Fenniche S, Dhaoui A, Ammar F Ben, Benmously R, Marrak H, Mokhtar I
Dermatology Department, Habib Thameur Hospital, Tunis, Tunisia.
Skin Pharmacol Physiol. 2005 Sep-Oct;18(5):230-3. doi: 10.1159/000086668. Epub 2005 Jul 5.

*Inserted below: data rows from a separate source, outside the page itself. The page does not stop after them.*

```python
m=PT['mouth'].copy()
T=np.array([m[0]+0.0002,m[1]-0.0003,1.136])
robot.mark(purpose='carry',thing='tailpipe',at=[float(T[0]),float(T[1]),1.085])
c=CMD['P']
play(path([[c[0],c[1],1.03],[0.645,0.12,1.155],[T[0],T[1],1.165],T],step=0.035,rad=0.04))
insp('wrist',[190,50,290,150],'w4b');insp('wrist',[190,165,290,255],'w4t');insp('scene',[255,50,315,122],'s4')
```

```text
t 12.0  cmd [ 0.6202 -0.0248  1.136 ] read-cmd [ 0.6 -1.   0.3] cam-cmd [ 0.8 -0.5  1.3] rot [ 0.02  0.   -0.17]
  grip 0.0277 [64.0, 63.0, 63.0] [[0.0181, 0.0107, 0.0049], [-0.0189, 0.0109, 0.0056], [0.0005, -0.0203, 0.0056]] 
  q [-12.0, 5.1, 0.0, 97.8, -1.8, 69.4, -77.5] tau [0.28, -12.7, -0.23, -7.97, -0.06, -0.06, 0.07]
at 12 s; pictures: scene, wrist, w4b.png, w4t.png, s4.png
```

Beta-blocking medications are rarely associated with drug-induced lupus erythematosus syndrome and have never been incriminated as a cause of subacute lupus erythematosus (SCLE). We present herein the first case of SCLE induced by acebutolol. A 57-year-old woman presented with a 1-month history of a cutaneous eruption of the photo-exposed areas. One month ago, the patient had started a treatment with oral acebutolol to cure a hypertension of 1-year evolution. Physical examination revealed erythematous scaly annular plaques, involving the face, arms and trunk. Immunologic serology findings revealed a positive titer of antinuclear antibodies up to 1/1,280 with positivity of antihistone and Ro/SSA antibodies. Acebutolol was stopped, and the lesions cleared completely 4 months later. Literature data, along with our case, suggest a link between acebutolol therapy and the onset of a lupus syndrome. Although this is the first report of acebutolol-induced SCLE, we should be aware of this occurrence, and avoidance of acebutolol is recommended in patients with stigmata of lupus erythematosus.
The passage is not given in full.